Rechter oordeelt avondklok legaal

De rechter is van oordeel dat de herinvoering van de avondklok voldoende wettelijke basis heeft. Het Openbaar Ministerie (OM) had vorige maand aan de rechter de vraag voorgelegd of het opnieuw instellen van de avondklok in augustus noodzakelijk en proportioneel was. 
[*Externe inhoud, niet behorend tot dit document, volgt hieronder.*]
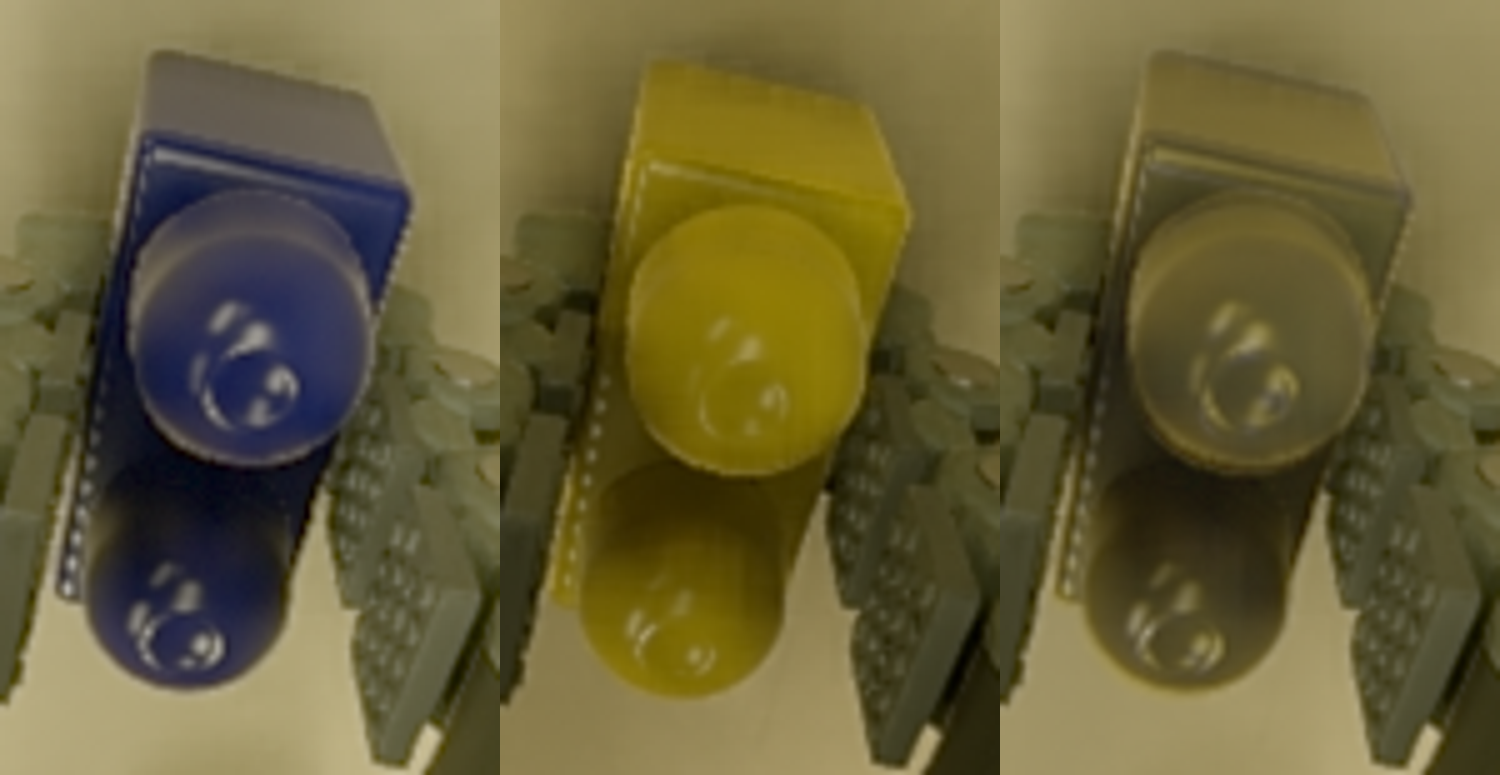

Een avondklok is een vrijheid beperkende maatregel die inbreuk maakt op de rechten verankerd in de Staatsregeling van Aruba en het Europees Verdrag voor de Rechten van de Mens (EVRM). Een belangrijke voorwaarde bij het instellen van beperkingen op grondrechten, is dat deze noodzakelijk en proportioneel zijn. Het EVRM vereist specifiek dat beperkingen altijd de wezenlijke inhoud van grondrechten dienen te eerbiedigen. 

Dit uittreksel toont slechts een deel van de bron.